Unlike most of the Lewis B. Patten novels I’ve read, this one is based on a historical incident, the epic battle between thirty or forty buffalo hunters and hundreds of Comanche, Kiowa, and Southern Cheyenne warriors under the command of Quanah Parker at Adobe Walls in the Texas Panhandle. I think it’s a rule that every Western author has to write an Adobe Walls book sooner or later. I certainly have (STAGECOACH STATION: PANHANDLE, as by Hank Mitchum).
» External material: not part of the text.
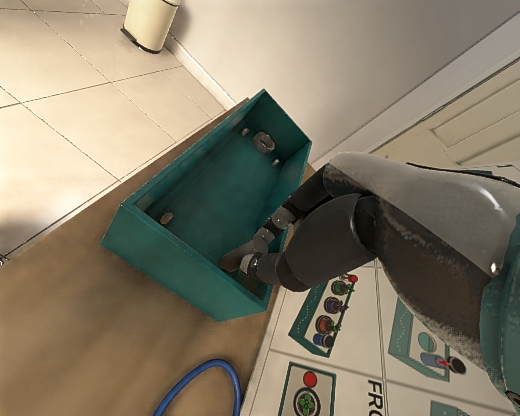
It’s such a good, dramatic story, with the buffalo hunters, including Billy Dixon and a young Bat Masterson, standing off what should have been an overwhelming force of Indians.
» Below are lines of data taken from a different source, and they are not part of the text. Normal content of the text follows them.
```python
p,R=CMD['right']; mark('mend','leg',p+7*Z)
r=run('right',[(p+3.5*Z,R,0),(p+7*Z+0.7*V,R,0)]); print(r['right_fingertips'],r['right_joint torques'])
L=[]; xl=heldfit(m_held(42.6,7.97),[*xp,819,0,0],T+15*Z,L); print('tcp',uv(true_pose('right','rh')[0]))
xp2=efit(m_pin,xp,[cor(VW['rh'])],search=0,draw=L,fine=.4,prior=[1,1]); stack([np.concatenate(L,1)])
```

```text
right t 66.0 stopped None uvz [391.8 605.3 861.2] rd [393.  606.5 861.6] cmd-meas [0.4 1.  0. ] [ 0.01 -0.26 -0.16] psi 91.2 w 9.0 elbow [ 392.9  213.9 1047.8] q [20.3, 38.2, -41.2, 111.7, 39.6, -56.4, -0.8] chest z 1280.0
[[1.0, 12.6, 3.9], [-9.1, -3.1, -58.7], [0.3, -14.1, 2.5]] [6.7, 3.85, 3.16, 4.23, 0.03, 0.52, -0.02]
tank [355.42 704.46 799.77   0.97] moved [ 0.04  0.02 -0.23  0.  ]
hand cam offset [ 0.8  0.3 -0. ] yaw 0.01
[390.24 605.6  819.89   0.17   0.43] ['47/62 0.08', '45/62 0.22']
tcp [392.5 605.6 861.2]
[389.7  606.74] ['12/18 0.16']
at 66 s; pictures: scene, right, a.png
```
In this novel, Patten creates a few fictional characters and gives them reasons to be at Adobe Walls when the attack takes place. Would-be buffalo hunter Jess Burdett rescues beautiful Edith Clinger from her abusive husband, who of course follows them to Adobe Walls bent on reclaiming his wife and having his revenge on Burdett. For some reason, a lot of Patten’s heroes wind up in love with other men’s wives, and that’s the case here. He usually has some sort of violent death conveniently befall the husband, freeing the woman to wind up with the hero, but the resolution isn’t quite so neat in this book.
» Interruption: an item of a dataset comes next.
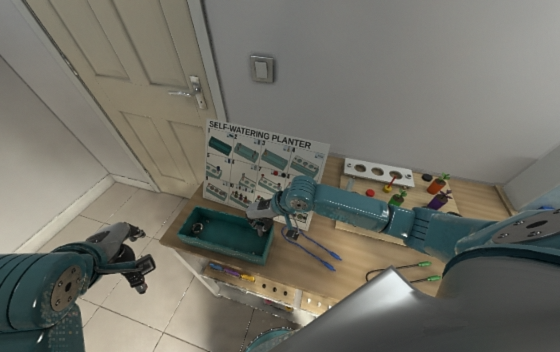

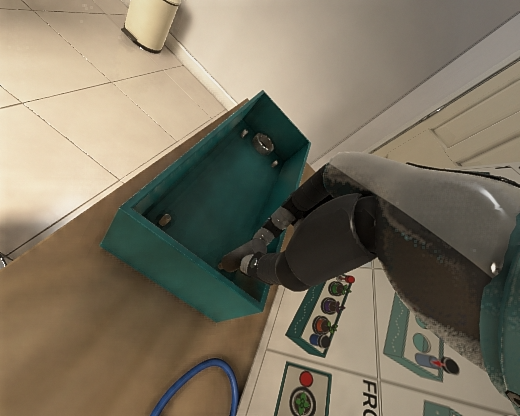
As always with Patten’s work, there’s a good deal of moral ambiguity, plenty of terse prose, and some hard-nosed action scenes in THE HIDE HUNTERS. He gets the history right and does a fine job of portraying the battle itself, so the reader winds up with a very good blend of fact and fiction. I enjoyed this one enough that I’m tempted to read his Custer book, THE RED SABBATH, another historically-based novel.
Think Big
2 hours ago
4 comments:
Love that cover.
Great review, James. Thanks. I'm currently reading Dudley Dean's Deuce Diamond (from your previous review blog). I believe I've read The Red Sabbath by Lewis Patten. The Custer stand-off sure rings a bell. I think LP tells a lot of it through Reno's perspective.
Ed Lynskey
Patten similarly calls on Indian wars history (Battle of Arickaree) in Red Runs the River, and again includes historical figures, e.g. Colonel Forsyth and Lieutenant Beecher. As I remember it, that book was very "military" and might have been improved by a typical Patten sub-plot of a character with an interest in another man's wife!
Didn't know about this Patten novel, nor that he had actually written some historically based stories. Good to know.